Ce addition enabling superior strength and ductility combination of a low-carbon low-manganese transformation-induced plasticity steel

Transformation-induced plasticity (TRIP) steels doped with rare earth elements have attracted great attraction in the engineering field. Here we study microstructures and strengthening mechanisms of a low-carbon low-manganese TRIP steel containing Ce by applying electron back-scattered diffraction, energy dispersive spectroscopy and spherical aberration corrected transmission electron microscopy. The effect of Ce is three-fold: First, the Ce-rich inclusion forms as Ce is segregated at grain boundaries to absorb the impurities such as Ca and S, which reduces the interface energy for driving grain growth. Thus, the average grain size is refined from 2.1 mu m to 1.4 mu m, contributing to the elevated yield strength. Second, the addition of Ce leads to an increased density of geometrically necessary dislocations and strengthens the steel. Besides, Ce promotes the precipitation of cementite and refines the cementite, leading to the improved precipitation strengthening.

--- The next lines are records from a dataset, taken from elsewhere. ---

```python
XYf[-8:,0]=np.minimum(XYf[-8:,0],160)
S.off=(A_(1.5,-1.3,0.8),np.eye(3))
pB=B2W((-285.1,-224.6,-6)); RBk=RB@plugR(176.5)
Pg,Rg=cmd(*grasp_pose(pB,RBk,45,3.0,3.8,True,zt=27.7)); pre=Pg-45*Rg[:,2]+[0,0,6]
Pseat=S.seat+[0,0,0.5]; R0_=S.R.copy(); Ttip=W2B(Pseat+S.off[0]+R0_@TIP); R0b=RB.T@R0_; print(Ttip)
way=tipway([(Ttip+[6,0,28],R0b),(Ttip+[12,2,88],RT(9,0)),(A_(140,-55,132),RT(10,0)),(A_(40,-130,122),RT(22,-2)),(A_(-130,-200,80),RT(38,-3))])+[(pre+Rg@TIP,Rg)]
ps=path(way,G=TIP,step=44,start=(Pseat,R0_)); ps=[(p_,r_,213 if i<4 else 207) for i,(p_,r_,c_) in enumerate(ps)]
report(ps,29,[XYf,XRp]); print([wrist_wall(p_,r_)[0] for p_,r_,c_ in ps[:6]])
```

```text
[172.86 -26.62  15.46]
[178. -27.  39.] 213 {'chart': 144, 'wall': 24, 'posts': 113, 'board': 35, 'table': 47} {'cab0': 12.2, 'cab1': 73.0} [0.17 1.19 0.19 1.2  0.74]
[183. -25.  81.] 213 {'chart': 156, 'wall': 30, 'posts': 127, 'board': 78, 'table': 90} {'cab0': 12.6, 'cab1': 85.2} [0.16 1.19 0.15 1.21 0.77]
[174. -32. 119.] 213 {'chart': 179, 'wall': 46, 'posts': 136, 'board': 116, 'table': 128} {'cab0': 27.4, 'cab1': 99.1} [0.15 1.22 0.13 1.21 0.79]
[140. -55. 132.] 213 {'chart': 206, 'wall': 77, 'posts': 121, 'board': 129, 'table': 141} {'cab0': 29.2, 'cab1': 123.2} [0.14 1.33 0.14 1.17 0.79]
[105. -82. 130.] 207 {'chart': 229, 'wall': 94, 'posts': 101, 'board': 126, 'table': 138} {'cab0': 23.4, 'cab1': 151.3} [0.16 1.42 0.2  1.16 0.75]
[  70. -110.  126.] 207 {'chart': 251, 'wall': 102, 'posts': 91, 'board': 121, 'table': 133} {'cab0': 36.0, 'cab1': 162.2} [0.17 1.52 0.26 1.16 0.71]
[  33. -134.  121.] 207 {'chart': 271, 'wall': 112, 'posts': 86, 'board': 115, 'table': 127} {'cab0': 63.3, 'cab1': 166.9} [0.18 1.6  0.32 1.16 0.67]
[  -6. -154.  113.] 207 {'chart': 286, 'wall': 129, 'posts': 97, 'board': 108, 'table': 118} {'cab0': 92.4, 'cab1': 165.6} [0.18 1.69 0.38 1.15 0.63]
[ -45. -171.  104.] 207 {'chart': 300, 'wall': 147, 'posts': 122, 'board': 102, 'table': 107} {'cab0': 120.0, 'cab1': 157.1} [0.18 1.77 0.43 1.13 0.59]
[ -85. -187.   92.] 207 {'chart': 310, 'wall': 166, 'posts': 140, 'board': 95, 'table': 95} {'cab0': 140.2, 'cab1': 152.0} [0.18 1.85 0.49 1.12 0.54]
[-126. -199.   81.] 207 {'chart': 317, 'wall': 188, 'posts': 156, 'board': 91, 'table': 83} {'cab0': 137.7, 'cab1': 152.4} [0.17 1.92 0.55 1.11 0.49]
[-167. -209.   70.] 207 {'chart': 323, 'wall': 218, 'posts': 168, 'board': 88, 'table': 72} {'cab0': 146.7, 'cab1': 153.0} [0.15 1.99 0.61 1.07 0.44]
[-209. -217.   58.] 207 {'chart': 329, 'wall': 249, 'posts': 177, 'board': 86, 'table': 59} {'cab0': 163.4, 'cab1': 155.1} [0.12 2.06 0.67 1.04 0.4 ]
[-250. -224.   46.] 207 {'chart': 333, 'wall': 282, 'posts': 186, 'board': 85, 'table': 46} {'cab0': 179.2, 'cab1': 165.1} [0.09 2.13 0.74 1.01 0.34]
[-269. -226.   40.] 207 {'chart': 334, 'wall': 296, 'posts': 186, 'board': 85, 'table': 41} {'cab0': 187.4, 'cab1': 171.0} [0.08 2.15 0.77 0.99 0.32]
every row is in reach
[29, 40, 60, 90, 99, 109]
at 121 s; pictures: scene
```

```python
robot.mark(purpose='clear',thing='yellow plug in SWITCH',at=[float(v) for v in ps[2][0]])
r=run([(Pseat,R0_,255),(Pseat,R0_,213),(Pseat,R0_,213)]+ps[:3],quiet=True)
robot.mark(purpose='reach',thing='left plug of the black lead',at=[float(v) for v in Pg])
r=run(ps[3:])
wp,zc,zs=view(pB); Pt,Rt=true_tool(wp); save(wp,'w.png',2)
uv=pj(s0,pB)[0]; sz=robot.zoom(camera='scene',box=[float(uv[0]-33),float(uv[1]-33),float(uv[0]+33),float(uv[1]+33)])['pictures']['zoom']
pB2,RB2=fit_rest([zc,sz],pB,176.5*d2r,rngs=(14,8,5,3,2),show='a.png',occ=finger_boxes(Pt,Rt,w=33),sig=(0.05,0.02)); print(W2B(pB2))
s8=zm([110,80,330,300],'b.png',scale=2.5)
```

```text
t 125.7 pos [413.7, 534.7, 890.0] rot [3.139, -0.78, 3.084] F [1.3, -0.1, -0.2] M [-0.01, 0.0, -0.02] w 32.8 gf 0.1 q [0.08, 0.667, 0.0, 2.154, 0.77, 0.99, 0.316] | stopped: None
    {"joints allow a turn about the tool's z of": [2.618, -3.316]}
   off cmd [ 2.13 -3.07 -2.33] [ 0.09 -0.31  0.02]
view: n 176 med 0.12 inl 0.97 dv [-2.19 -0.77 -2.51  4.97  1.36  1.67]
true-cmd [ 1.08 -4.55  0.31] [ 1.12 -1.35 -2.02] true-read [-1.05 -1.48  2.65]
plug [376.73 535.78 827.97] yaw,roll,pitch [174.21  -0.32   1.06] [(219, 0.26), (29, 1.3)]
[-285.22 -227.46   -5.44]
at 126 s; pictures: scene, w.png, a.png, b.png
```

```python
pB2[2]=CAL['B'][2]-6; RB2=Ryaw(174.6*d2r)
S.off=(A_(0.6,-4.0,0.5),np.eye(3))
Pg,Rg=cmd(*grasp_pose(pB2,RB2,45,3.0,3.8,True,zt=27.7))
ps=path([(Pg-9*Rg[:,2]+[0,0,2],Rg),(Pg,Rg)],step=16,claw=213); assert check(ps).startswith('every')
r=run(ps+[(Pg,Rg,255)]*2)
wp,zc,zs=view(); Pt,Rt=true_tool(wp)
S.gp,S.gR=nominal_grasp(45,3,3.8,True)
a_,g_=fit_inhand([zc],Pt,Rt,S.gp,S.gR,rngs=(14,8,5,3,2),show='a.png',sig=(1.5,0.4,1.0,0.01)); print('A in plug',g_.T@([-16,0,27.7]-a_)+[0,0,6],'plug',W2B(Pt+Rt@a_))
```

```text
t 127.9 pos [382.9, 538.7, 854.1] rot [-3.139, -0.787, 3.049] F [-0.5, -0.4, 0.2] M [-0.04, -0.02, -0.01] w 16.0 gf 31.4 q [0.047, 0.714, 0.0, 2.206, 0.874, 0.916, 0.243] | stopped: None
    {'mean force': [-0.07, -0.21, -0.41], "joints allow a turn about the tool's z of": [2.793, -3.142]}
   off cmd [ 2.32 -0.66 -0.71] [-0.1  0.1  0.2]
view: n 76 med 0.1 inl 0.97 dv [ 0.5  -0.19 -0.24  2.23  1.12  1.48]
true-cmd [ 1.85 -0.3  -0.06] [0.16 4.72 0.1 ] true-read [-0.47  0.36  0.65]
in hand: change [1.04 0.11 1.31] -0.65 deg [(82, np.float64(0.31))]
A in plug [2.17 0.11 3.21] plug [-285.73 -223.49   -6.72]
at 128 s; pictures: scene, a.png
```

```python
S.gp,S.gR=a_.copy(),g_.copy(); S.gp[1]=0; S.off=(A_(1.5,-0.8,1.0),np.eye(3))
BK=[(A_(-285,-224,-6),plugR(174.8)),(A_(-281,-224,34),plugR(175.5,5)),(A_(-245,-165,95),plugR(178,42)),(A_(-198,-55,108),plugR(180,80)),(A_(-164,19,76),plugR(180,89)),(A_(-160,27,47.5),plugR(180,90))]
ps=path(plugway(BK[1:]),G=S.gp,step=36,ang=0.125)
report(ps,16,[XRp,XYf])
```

As a result, the Ce-containing low-carbon low-manganese steel shows an increase of ~100 MPa in yield strength compared with the Ce-free TRIP steel. In particular, the Ce addition improves the stability of the retained austenite, leading to the ductility increased from 38 +/- 1% to 46 +/- 1%. For the first time, the Ce inclusion was characterized at the atomic scale, revealing the multilayered structure composed of five atomic layers of Ca-S-Ce-Ce-S.

Automated summary

This study investigates the microstructures and strengthening mechanisms of low-carbon low-manganese TRIP steel doped with rare earth element Ce. The results show that the addition of Ce refines the grain size, increases the density of dislocations, promotes the precipitation and refinement of cementite, and improves the yield strength and ductility of the steel.